The third concept in drug design presented here concerns the ability of an uncompetitive antagonist to target other moieties to sick neurons. An NMDAR open-channel blocker binds increasing well to neurons manifesting excessive channel activity; these are by definition potentially vulnerable neurons. Hence, we can attach other antiapoptotic or prosurvival moieties to an open-channel blocker to form a new adduct that is targeted to vulnerable neurons, giving the second moiety specificity of action to the sick neuron. Using this concept, we propose that a series of second-generation drugs can be formulated that will have even greater neuroprotective properties than the original. These second-generation drugs can take advantage of the fact that the NMDAR has other modulatory sites (or ‘volume’ controls) in addition to its ion channel that offer safe but effective clinical intervention.

One example of an additional modulatory site(s) on the NMDAR that we can take therapeutic advantage of involves the action of nitric oxide (NO).

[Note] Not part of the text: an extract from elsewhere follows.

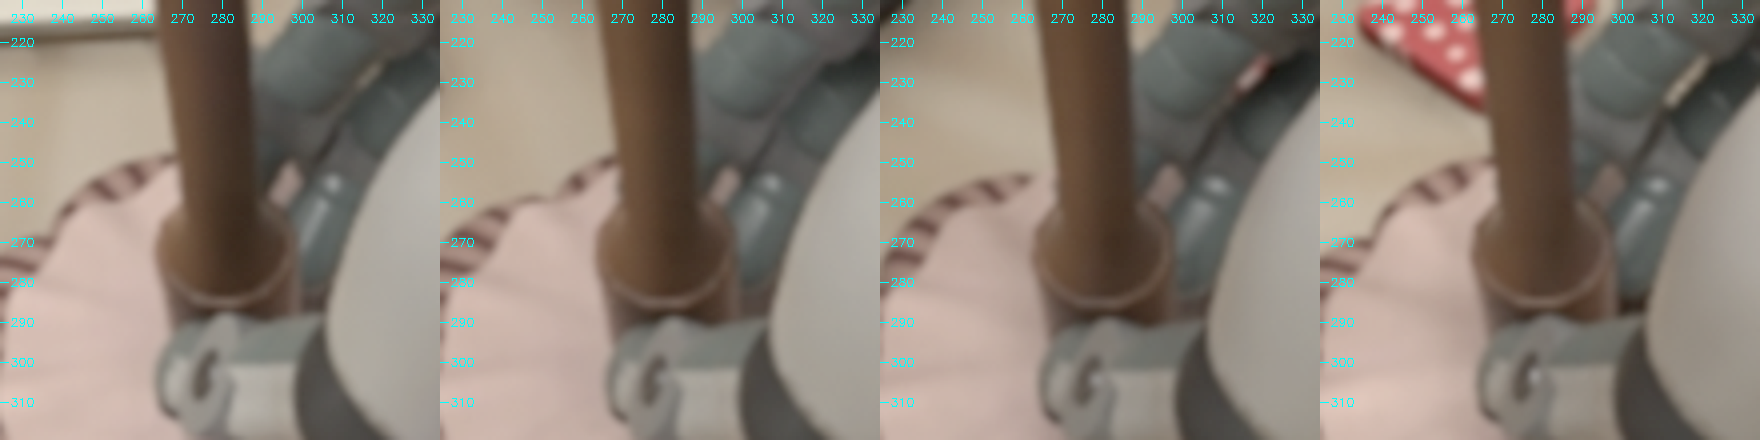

We have shown that transfer of NO to thiol (−SH) groups on critical cysteine residues of the NMDAR (a reaction we and our colleagues have termed S-nitrosylation) decreases excessive receptor activity.^11,12,13 However, if administered systemically, NO can cause serious side effects, including severe hypotension (low blood pressure) by virtue of its ability to produce vasodilation, and may even be toxic by reacting with superoxide anion (O₂⁻) to form peroxynitrite (ONOO⁻). To avoid this problem, we can tether the NO group to an appropriate open-channel blocker in order to specifically target NO to the NMDAR nitrosylation sites. To date, such combinatorial drugs, linking the principles of open-channel block and S-nitrosylation of the NMDAR to provide two ‘volume controls,’ show great clinical potential.

The Fourth Concept: Pathologically Activated Therapeutics (PAT Drugs)

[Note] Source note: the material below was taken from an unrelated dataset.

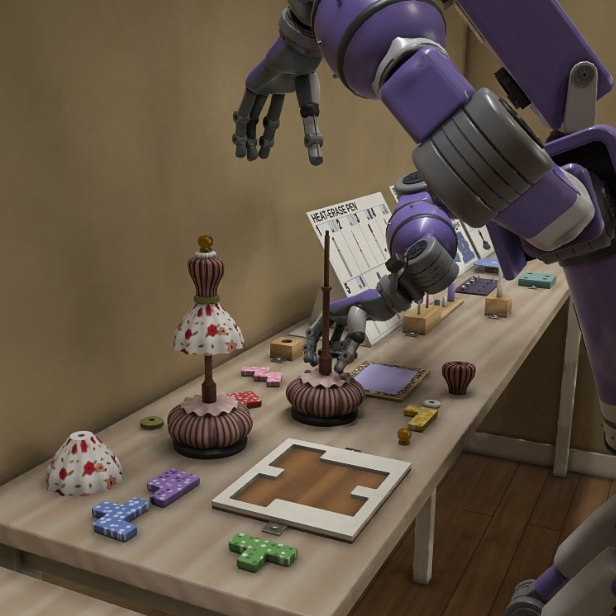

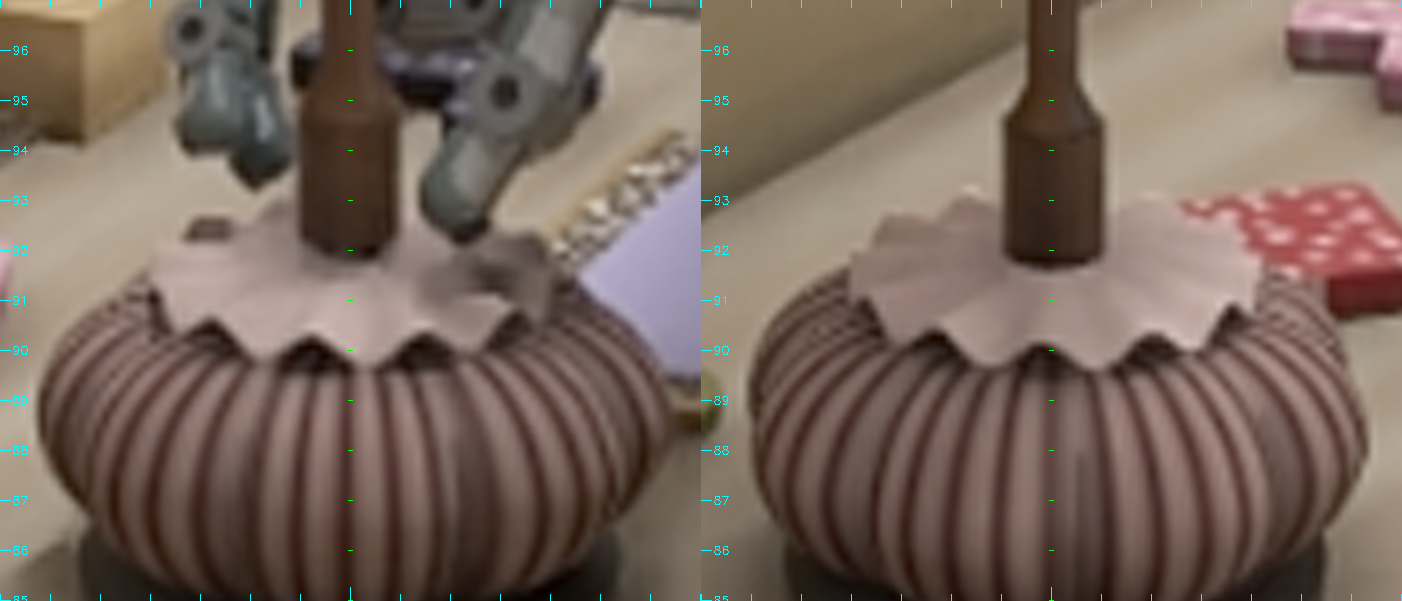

In the fourth and final concept in drug discovery presented here, we propose that this newly recognized mode of action for drugs be designated ‘Pathologically Activated Therapeutics’ or PAT (a gentle tap). By virtue of their relatively gentle binding, PAT drugs work best under pathological conditions, while exerting minimal effects on normal brain activity. We believe that these simple concepts embody the future of clinically tolerated neuroprotective drug design. Interestingly, we were the first to show that the adamantane derivative, memantine, fulfills these mechanistic criteria.^6,7,8,9 We showed that memantine was not only neuroprotective; but also an open-channel, uncompetitive antagonist of the NMDAR-associated ion channel with a relatively fast ‘off-rate,’ thus avoiding accumulation in the channels. Moreover, we showed that memantine does not substantially affect normal synaptic activity but prevents excessive NMDAR activity. Unlike other NMDAR antagonists that are currently available, side effects are thus averted with memantine because neurotransmission is preserved. This discovery led to several advanced clinical trials run by our group and by a number of colleagues.^14,15 As a result, the European Union approved memantine for the treatment of Alzheimer's disease last year. Recently, memantine also passed two US phase III clinical trials for moderate-to-severe Alzheimer's disease and was voted unanimous approval by an FDA Advisory Panel, thus representing the first neuroprotective drug to gain acceptance in the USA. Additional clinical studies of memantine for other forms of dementia, depression, and glaucoma are currently underway, and more effective second-generation drugs are sure to follow. In summary, basic science discoveries can lead to neuroprotective drugs in the clinic. However, a detailed understanding of the mechanism of neuronal cell injury and drug action is critical for this process to be successful.